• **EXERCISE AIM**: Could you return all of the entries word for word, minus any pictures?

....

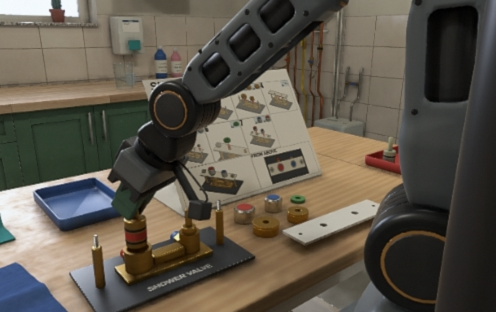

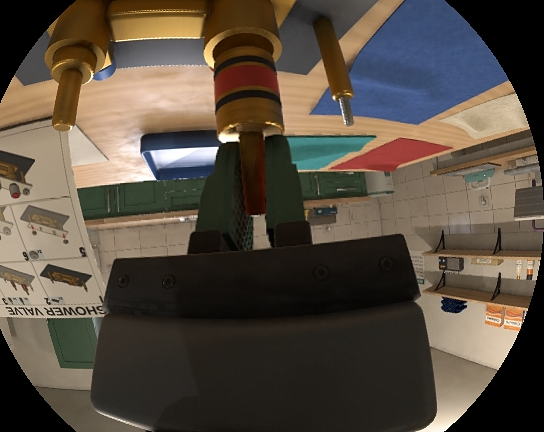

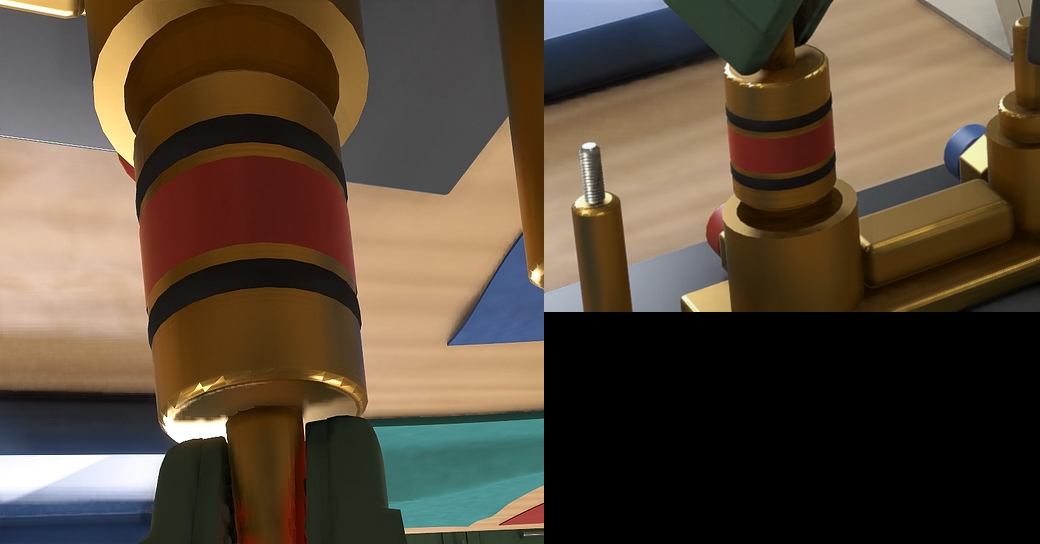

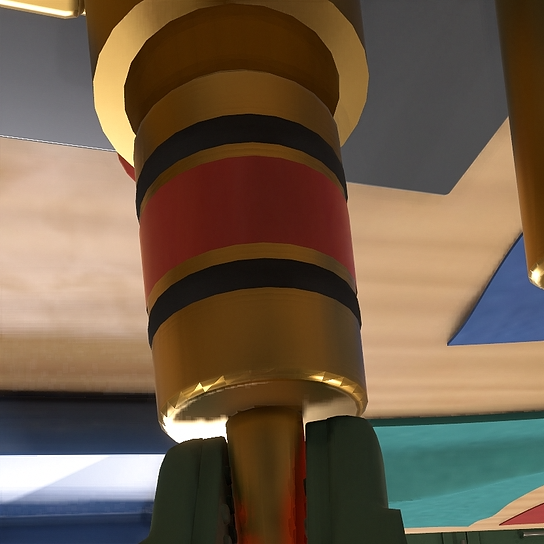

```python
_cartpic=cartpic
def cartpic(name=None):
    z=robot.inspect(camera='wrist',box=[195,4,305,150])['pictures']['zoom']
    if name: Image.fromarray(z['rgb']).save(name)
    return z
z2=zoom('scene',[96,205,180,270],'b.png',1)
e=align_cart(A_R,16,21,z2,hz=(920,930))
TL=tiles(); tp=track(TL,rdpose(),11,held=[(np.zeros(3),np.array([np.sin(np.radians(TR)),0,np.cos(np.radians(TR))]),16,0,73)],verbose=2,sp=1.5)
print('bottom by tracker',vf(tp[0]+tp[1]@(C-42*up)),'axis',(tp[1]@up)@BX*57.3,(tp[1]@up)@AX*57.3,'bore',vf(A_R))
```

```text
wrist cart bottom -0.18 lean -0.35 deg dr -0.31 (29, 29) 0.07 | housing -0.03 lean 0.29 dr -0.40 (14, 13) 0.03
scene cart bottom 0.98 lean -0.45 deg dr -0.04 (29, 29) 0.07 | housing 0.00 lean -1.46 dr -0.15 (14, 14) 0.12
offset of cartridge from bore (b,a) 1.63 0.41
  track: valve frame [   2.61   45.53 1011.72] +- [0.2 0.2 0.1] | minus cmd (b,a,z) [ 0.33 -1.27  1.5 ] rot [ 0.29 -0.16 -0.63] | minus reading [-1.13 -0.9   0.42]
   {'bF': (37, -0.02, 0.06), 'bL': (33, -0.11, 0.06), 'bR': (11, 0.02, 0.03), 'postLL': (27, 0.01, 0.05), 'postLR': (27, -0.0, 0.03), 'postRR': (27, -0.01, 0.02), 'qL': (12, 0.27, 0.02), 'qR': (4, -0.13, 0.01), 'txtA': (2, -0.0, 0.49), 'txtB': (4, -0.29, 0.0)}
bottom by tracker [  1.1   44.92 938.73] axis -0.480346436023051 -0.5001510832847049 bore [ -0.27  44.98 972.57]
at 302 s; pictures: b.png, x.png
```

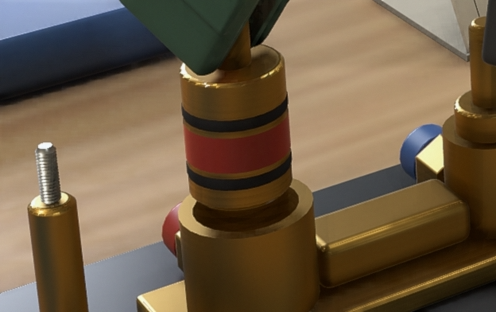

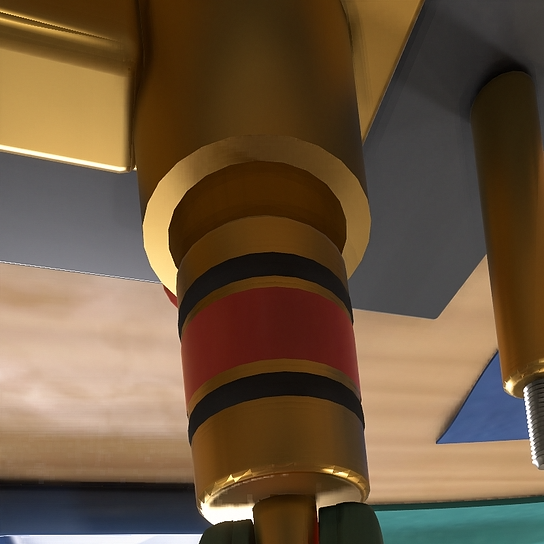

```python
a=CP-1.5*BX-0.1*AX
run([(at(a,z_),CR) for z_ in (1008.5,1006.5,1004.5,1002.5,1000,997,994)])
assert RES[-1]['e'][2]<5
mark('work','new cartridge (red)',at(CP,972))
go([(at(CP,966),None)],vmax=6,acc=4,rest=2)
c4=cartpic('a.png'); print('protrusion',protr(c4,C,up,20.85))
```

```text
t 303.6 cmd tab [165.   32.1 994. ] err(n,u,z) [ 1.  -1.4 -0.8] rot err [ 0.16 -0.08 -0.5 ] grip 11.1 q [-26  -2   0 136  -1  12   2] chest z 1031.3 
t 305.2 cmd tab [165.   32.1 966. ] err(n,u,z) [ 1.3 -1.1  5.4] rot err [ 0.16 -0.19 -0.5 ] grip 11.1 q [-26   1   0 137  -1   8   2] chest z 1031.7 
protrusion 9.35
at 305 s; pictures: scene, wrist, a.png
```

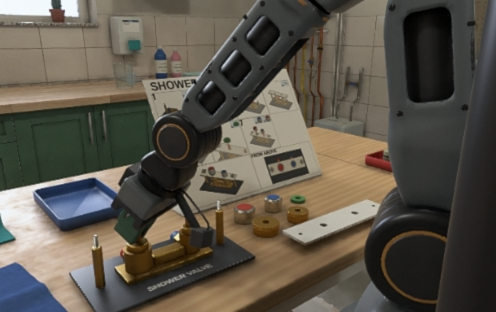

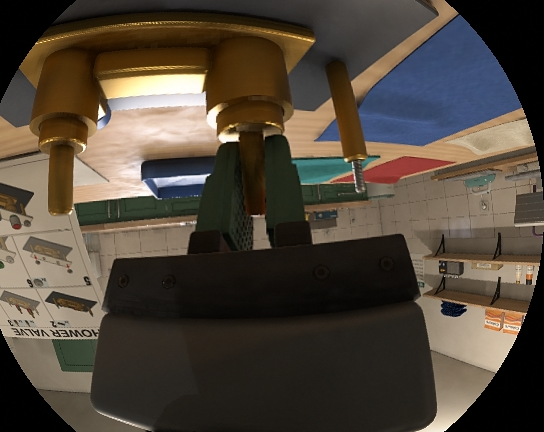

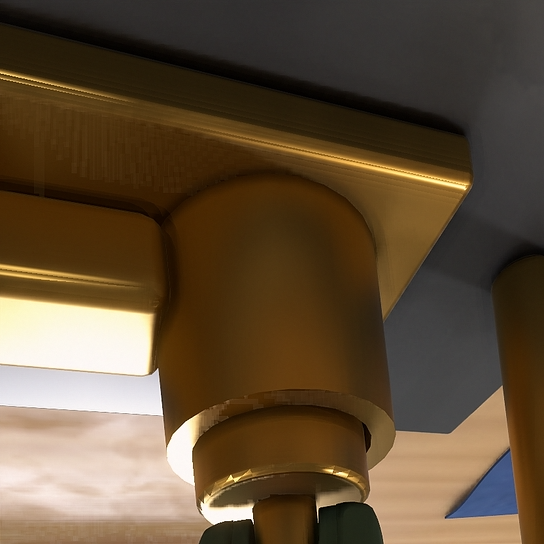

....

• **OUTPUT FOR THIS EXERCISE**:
```python
_cartpic=cartpic
def cartpic(name=None):
    z=robot.inspect(camera='wrist',box=[195,4,305,150])['pictures']['zoom']
    if name: Image.fromarray(z['rgb']).save(name)
    return z
z2=zoom('scene',[96,205,180,270],'b.png',1)
e=align_cart(A_R,16,21,z2,hz=(920,930))
TL=tiles(); tp=track(TL,rdpose(),11,held=[(np.zeros(3),np.array([np.sin(np.radians(TR)),0,np.cos(np.radians(TR))]),16,0,73)],verbose=2,sp=1.5)
print('bottom by tracker',vf(tp[0]+tp[1]@(C-42*up)),'axis',(tp[1]@up)@BX*57.3,(tp[1]@up)@AX*57.3,'bore',vf(A_R))
```

```text
wrist cart bottom -0.18 lean -0.35 deg dr -0.31 (29, 29) 0.07 | housing -0.03 lean 0.29 dr -0.40 (14, 13) 0.03
scene cart bottom 0.98 lean -0.45 deg dr -0.04 (29, 29) 0.07 | housing 0.00 lean -1.46 dr -0.15 (14, 14) 0.12
offset of cartridge from bore (b,a) 1.63 0.41
  track: valve frame [   2.61   45.53 1011.72] +- [0.2 0.2 0.1] | minus cmd (b,a,z) [ 0.33 -1.27  1.5 ] rot [ 0.29 -0.16 -0.63] | minus reading [-1.13 -0.9   0.42]
   {'bF': (37, -0.02, 0.06), 'bL': (33, -0.11, 0.06), 'bR': (11, 0.02, 0.03), 'postLL': (27, 0.01, 0.05), 'postLR': (27, -0.0, 0.03), 'postRR': (27, -0.01, 0.02), 'qL': (12, 0.27, 0.02), 'qR': (4, -0.13, 0.01), 'txtA': (2, -0.0, 0.49), 'txtB': (4, -0.29, 0.0)}
bottom by tracker [  1.1   44.92 938.73] axis -0.480346436023051 -0.5001510832847049 bore [ -0.27  44.98 972.57]
at 302 s; pictures: b.png, x.png
```



```python
a=CP-1.5*BX-0.1*AX
run([(at(a,z_),CR) for z_ in (1008.5,1006.5,1004.5,1002.5,1000,997,994)])
assert RES[-1]['e'][2]<5
mark('work','new cartridge (red)',at(CP,972))
go([(at(CP,966),None)],vmax=6,acc=4,rest=2)
c4=cartpic('a.png'); print('protrusion',protr(c4,C,up,20.85))
```

```text
t 303.6 cmd tab [165.   32.1 994. ] err(n,u,z) [ 1.  -1.4 -0.8] rot err [ 0.16 -0.08 -0.5 ] grip 11.1 q [-26  -2   0 136  -1  12   2] chest z 1031.3 
t 305.2 cmd tab [165.   32.1 966. ] err(n,u,z) [ 1.3 -1.1  5.4] rot err [ 0.16 -0.19 -0.5 ] grip 11.1 q [-26   1   0 137  -1   8   2] chest z 1031.7 
protrusion 9.35
at 305 s; pictures: scene, wrist, a.png
```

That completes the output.